A Robust Bayesian Meta-Analysis for Estimating the Hubble Constant via Time Delay Cosmography

We propose a Bayesian meta-analysis to infer the current expansion rate of the Universe, called the Hubble constant ($H_0$), via time delay cosmography. Inputs of the meta-analysis are estimates of two properties for each pair of gravitationally lensed images; time delay and Fermat potential difference estimates with their standard errors. A meta-analysis can be appealing in practice because obtaining each estimate from even a single lens system involves substantial human efforts, and thus estimates are often separately obtained and published. This work focuses on combining these estimates from independent studies to infer $H_0$ in a robust manner. For this purpose, we adopt Student's $t$ error for the inputs of the meta-analysis. We investigate properties of the resulting $H_0$ estimate via two simulation studies with realistic imaging data.
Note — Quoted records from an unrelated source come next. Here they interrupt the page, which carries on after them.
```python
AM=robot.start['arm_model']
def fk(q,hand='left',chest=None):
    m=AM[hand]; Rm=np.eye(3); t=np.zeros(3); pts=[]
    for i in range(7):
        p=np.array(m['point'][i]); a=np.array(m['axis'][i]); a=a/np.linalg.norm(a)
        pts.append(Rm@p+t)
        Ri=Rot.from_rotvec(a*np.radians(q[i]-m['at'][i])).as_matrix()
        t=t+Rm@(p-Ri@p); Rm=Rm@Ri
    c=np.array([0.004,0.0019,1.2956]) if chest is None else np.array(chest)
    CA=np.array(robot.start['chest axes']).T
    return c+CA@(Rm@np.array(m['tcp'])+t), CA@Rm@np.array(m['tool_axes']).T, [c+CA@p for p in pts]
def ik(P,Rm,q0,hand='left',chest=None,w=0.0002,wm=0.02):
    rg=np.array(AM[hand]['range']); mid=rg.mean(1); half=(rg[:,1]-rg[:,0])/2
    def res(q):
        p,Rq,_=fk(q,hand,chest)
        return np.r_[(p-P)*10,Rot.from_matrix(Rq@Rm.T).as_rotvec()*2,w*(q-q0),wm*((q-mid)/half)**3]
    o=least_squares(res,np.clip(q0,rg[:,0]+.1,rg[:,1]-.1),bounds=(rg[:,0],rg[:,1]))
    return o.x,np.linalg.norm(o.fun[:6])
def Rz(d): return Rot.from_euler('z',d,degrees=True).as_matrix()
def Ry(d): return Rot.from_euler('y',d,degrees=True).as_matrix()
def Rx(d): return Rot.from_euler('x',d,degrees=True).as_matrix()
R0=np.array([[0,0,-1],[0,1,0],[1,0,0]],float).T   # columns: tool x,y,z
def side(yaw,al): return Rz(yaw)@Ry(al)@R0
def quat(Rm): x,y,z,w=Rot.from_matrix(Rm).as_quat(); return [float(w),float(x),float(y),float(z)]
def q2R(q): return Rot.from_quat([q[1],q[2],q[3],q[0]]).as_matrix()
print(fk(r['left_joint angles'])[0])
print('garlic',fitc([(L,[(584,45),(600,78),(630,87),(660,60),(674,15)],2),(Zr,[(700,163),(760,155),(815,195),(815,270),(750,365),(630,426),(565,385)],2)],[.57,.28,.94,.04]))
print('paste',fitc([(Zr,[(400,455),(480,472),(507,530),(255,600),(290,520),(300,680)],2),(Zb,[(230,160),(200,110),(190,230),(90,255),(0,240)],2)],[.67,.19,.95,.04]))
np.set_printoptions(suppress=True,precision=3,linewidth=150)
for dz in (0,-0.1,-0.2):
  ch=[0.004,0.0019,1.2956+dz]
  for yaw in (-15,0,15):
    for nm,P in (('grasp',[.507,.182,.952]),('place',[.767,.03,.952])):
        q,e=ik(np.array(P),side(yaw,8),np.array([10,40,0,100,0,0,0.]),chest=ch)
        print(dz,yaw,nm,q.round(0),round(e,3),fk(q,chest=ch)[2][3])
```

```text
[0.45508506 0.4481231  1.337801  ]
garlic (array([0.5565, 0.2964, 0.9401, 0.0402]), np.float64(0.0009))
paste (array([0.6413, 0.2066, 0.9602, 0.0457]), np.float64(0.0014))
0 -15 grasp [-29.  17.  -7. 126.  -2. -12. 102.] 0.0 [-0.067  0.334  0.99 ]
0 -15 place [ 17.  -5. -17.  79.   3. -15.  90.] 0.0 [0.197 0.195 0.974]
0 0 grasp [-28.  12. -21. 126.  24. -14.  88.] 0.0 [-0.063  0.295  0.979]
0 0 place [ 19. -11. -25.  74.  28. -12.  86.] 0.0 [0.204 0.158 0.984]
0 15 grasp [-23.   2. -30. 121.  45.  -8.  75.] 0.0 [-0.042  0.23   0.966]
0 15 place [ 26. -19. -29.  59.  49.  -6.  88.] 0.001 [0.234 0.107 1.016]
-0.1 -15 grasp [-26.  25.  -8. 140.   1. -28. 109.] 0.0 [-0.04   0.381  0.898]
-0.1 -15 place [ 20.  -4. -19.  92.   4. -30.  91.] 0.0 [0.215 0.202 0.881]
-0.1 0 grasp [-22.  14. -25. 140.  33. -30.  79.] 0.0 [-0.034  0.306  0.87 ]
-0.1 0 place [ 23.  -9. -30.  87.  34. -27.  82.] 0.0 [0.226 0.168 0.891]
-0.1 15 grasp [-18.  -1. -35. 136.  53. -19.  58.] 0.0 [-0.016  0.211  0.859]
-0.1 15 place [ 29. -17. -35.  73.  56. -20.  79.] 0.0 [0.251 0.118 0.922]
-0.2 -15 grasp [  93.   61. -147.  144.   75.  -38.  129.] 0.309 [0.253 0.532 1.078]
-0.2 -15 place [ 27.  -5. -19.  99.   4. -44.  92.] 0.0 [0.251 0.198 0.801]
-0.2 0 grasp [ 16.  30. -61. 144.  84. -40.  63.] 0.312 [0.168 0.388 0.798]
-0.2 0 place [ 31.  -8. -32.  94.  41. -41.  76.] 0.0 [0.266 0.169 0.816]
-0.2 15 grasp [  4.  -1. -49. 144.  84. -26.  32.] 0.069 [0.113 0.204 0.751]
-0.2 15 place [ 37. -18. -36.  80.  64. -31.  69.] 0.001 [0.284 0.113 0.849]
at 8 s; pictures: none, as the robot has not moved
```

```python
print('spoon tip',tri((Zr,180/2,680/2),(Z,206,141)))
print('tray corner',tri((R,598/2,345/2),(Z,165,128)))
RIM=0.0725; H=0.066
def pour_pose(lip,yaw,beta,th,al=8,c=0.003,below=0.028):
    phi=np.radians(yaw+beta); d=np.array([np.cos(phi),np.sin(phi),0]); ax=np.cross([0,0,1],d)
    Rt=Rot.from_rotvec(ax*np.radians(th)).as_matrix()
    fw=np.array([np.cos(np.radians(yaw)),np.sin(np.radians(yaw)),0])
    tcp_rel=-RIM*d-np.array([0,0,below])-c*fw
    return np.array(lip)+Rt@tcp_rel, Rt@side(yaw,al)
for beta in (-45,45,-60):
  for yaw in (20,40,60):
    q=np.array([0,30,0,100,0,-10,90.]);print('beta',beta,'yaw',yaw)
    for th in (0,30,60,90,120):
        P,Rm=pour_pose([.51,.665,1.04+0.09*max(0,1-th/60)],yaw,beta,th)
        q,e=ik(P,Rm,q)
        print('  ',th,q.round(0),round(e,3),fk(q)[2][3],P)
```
It turns out that the meta-analysis can infer $H_0$ with sub-percent bias and about 1 percent level of coefficient of variation, even when 30 percent of inputs are manipulated to be outliers. We also apply the meta-analysis to three gravitationally lensed systems, and estimate $H_0$ by $75.632 \pm 6.918$ (km/second/Mpc), which covers a wide range of $H_0$ estimates obtained under different physical processes. An R package, h0, is publicly available for fitting the proposed meta-analysis.